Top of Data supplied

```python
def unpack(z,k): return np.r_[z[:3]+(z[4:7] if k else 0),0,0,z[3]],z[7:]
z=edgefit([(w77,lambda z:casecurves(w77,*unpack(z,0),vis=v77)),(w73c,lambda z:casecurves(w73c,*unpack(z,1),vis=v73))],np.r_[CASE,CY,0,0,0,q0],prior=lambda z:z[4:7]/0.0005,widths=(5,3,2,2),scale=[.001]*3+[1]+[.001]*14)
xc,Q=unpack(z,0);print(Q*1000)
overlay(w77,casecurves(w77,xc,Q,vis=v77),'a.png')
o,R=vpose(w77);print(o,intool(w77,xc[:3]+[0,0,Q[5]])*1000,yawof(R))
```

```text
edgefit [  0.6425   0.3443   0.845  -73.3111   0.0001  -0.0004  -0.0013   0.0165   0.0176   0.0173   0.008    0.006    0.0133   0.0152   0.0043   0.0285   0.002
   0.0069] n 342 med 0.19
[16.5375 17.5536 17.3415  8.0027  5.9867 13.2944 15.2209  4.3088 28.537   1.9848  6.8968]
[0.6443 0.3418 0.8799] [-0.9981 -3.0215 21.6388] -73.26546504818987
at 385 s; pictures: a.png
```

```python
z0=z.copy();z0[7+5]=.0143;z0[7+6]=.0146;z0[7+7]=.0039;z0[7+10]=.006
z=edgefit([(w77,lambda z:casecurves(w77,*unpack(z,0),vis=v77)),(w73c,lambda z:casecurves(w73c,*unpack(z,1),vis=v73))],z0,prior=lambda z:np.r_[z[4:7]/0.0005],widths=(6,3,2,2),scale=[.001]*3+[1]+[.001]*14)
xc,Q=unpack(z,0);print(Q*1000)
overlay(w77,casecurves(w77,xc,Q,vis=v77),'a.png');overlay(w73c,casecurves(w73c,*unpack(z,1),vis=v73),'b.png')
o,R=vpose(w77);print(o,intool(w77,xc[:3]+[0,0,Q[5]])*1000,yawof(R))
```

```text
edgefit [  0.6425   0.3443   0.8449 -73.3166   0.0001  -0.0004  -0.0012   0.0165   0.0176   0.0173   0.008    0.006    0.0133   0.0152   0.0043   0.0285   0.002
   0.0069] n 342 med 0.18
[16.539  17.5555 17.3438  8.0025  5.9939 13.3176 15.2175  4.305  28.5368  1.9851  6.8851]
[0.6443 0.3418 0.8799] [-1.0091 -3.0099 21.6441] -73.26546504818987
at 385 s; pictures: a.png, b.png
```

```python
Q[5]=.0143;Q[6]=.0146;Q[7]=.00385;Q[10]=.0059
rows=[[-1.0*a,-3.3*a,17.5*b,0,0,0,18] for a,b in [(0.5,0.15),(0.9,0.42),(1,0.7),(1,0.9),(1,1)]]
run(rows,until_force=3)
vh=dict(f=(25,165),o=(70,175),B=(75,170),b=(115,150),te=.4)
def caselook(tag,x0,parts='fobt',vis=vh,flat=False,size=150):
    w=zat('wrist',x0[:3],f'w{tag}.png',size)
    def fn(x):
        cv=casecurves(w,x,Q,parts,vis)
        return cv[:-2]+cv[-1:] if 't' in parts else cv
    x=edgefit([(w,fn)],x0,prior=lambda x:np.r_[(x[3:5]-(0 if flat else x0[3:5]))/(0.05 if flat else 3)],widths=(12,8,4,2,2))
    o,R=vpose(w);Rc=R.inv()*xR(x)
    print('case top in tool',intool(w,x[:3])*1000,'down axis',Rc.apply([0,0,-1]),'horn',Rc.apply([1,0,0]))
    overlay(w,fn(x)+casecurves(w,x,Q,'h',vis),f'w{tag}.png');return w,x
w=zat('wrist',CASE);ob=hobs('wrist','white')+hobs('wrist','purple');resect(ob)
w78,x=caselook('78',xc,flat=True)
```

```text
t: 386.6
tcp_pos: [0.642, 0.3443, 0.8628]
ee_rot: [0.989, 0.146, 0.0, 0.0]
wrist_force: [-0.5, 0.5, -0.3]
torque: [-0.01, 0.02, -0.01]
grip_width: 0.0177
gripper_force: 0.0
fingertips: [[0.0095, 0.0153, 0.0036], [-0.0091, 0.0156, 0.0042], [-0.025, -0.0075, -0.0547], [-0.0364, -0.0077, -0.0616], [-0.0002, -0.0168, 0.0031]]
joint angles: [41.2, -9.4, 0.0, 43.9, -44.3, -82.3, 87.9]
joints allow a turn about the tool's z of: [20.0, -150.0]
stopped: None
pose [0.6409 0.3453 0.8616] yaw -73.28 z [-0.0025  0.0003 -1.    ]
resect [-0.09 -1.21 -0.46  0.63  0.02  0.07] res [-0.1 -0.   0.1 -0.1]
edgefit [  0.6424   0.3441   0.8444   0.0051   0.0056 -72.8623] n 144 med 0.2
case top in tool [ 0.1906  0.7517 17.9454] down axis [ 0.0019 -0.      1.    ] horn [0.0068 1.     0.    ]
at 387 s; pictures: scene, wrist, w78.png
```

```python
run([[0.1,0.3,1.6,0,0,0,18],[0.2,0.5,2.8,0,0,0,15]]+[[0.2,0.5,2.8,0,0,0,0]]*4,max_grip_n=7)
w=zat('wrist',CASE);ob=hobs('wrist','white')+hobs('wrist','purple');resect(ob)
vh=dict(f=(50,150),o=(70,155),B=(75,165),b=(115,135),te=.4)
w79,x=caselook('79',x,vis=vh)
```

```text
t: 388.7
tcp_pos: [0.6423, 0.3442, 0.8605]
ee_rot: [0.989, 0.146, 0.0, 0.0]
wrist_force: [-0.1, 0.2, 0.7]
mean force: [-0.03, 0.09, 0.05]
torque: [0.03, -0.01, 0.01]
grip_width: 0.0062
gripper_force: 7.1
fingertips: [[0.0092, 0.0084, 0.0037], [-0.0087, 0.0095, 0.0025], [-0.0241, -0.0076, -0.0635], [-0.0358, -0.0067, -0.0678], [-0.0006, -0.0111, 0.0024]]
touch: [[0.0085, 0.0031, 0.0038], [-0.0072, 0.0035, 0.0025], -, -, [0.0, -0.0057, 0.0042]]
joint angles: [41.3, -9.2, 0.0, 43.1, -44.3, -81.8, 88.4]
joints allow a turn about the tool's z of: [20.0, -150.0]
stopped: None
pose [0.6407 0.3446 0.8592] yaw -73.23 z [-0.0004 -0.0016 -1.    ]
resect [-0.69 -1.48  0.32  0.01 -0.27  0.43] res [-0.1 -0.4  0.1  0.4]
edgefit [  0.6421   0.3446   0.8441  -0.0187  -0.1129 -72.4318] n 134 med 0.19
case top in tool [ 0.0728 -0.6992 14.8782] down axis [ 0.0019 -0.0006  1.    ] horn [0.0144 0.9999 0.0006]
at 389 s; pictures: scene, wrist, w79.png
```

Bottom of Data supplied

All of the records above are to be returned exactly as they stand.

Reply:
```python
def unpack(z,k): return np.r_[z[:3]+(z[4:7] if k else 0),0,0,z[3]],z[7:]
z=edgefit([(w77,lambda z:casecurves(w77,*unpack(z,0),vis=v77)),(w73c,lambda z:casecurves(w73c,*unpack(z,1),vis=v73))],np.r_[CASE,CY,0,0,0,q0],prior=lambda z:z[4:7]/0.0005,widths=(5,3,2,2),scale=[.001]*3+[1]+[.001]*14)
xc,Q=unpack(z,0);print(Q*1000)
overlay(w77,casecurves(w77,xc,Q,vis=v77),'a.png')
o,R=vpose(w77);print(o,intool(w77,xc[:3]+[0,0,Q[5]])*1000,yawof(R))
```

```text
edgefit [  0.6425   0.3443   0.845  -73.3111   0.0001  -0.0004  -0.0013   0.0165   0.0176   0.0173   0.008    0.006    0.0133   0.0152   0.0043   0.0285   0.002
   0.0069] n 342 med 0.19
[16.5375 17.5536 17.3415  8.0027  5.9867 13.2944 15.2209  4.3088 28.537   1.9848  6.8968]
[0.6443 0.3418 0.8799] [-0.9981 -3.0215 21.6388] -73.26546504818987
at 385 s; pictures: a.png
```

```python
z0=z.copy();z0[7+5]=.0143;z0[7+6]=.0146;z0[7+7]=.0039;z0[7+10]=.006
z=edgefit([(w77,lambda z:casecurves(w77,*unpack(z,0),vis=v77)),(w73c,lambda z:casecurves(w73c,*unpack(z,1),vis=v73))],z0,prior=lambda z:np.r_[z[4:7]/0.0005],widths=(6,3,2,2),scale=[.001]*3+[1]+[.001]*14)
xc,Q=unpack(z,0);print(Q*1000)
overlay(w77,casecurves(w77,xc,Q,vis=v77),'a.png');overlay(w73c,casecurves(w73c,*unpack(z,1),vis=v73),'b.png')
o,R=vpose(w77);print(o,intool(w77,xc[:3]+[0,0,Q[5]])*1000,yawof(R))
```

```text
edgefit [  0.6425   0.3443   0.8449 -73.3166   0.0001  -0.0004  -0.0012   0.0165   0.0176   0.0173   0.008    0.006    0.0133   0.0152   0.0043   0.0285   0.002
   0.0069] n 342 med 0.18
[16.539  17.5555 17.3438  8.0025  5.9939 13.3176 15.2175  4.305  28.5368  1.9851  6.8851]
[0.6443 0.3418 0.8799] [-1.0091 -3.0099 21.6441] -73.26546504818987
at 385 s; pictures: a.png, b.png
```

```python
Q[5]=.0143;Q[6]=.0146;Q[7]=.00385;Q[10]=.0059
rows=[[-1.0*a,-3.3*a,17.5*b,0,0,0,18] for a,b in [(0.5,0.15),(0.9,0.42),(1,0.7),(1,0.9),(1,1)]]
run(rows,until_force=3)
vh=dict(f=(25,165),o=(70,175),B=(75,170),b=(115,150),te=.4)
def caselook(tag,x0,parts='fobt',vis=vh,flat=False,size=150):
    w=zat('wrist',x0[:3],f'w{tag}.png',size)
    def fn(x):
        cv=casecurves(w,x,Q,parts,vis)
        return cv[:-2]+cv[-1:] if 't' in parts else cv
    x=edgefit([(w,fn)],x0,prior=lambda x:np.r_[(x[3:5]-(0 if flat else x0[3:5]))/(0.05 if flat else 3)],widths=(12,8,4,2,2))
    o,R=vpose(w);Rc=R.inv()*xR(x)
    print('case top in tool',intool(w,x[:3])*1000,'down axis',Rc.apply([0,0,-1]),'horn',Rc.apply([1,0,0]))
    overlay(w,fn(x)+casecurves(w,x,Q,'h',vis),f'w{tag}.png');return w,x
w=zat('wrist',CASE);ob=hobs('wrist','white')+hobs('wrist','purple');resect(ob)
w78,x=caselook('78',xc,flat=True)
```

```text
t: 386.6
tcp_pos: [0.642, 0.3443, 0.8628]
ee_rot: [0.989, 0.146, 0.0, 0.0]
wrist_force: [-0.5, 0.5, -0.3]
torque: [-0.01, 0.02, -0.01]
grip_width: 0.0177
gripper_force: 0.0
fingertips: [[0.0095, 0.0153, 0.0036], [-0.0091, 0.0156, 0.0042], [-0.025, -0.0075, -0.0547], [-0.0364, -0.0077, -0.0616], [-0.0002, -0.0168, 0.0031]]
joint angles: [41.2, -9.4, 0.0, 43.9, -44.3, -82.3, 87.9]
joints allow a turn about the tool's z of: [20.0, -150.0]
stopped: None
pose [0.6409 0.3453 0.8616] yaw -73.28 z [-0.0025  0.0003 -1.    ]
resect [-0.09 -1.21 -0.46  0.63  0.02  0.07] res [-0.1 -0.   0.1 -0.1]
edgefit [  0.6424   0.3441   0.8444   0.0051   0.0056 -72.8623] n 144 med 0.2
case top in tool [ 0.1906  0.7517 17.9454] down axis [ 0.0019 -0.      1.    ] horn [0.0068 1.     0.    ]
at 387 s; pictures: scene, wrist, w78.png
```

```python
run([[0.1,0.3,1.6,0,0,0,18],[0.2,0.5,2.8,0,0,0,15]]+[[0.2,0.5,2.8,0,0,0,0]]*4,max_grip_n=7)
w=zat('wrist',CASE);ob=hobs('wrist','white')+hobs('wrist','purple');resect(ob)
vh=dict(f=(50,150),o=(70,155),B=(75,165),b=(115,135),te=.4)
w79,x=caselook('79',x,vis=vh)
```

```text
t: 388.7
tcp_pos: [0.6423, 0.3442, 0.8605]
ee_rot: [0.989, 0.146, 0.0, 0.0]
wrist_force: [-0.1, 0.2, 0.7]
mean force: [-0.03, 0.09, 0.05]
torque: [0.03, -0.01, 0.01]
grip_width: 0.0062
gripper_force: 7.1
fingertips: [[0.0092, 0.0084, 0.0037], [-0.0087, 0.0095, 0.0025], [-0.0241, -0.0076, -0.0635], [-0.0358, -0.0067, -0.0678], [-0.0006, -0.0111, 0.0024]]
touch: [[0.0085, 0.0031, 0.0038], [-0.0072, 0.0035, 0.0025], -, -, [0.0, -0.0057, 0.0042]]
joint angles: [41.3, -9.2, 0.0, 43.1, -44.3, -81.8, 88.4]
joints allow a turn about the tool's z of: [20.0, -150.0]
stopped: None
pose [0.6407 0.3446 0.8592] yaw -73.23 z [-0.0004 -0.0016 -1.    ]
resect [-0.69 -1.48  0.32  0.01 -0.27  0.43] res [-0.1 -0.4  0.1  0.4]
edgefit [  0.6421   0.3446   0.8441  -0.0187  -0.1129 -72.4318] n 134 med 0.19
case top in tool [ 0.0728 -0.6992 14.8782] down axis [ 0.0019 -0.0006  1.    ] horn [0.0144 0.9999 0.0006]
at 389 s; pictures: scene, wrist, w79.png
```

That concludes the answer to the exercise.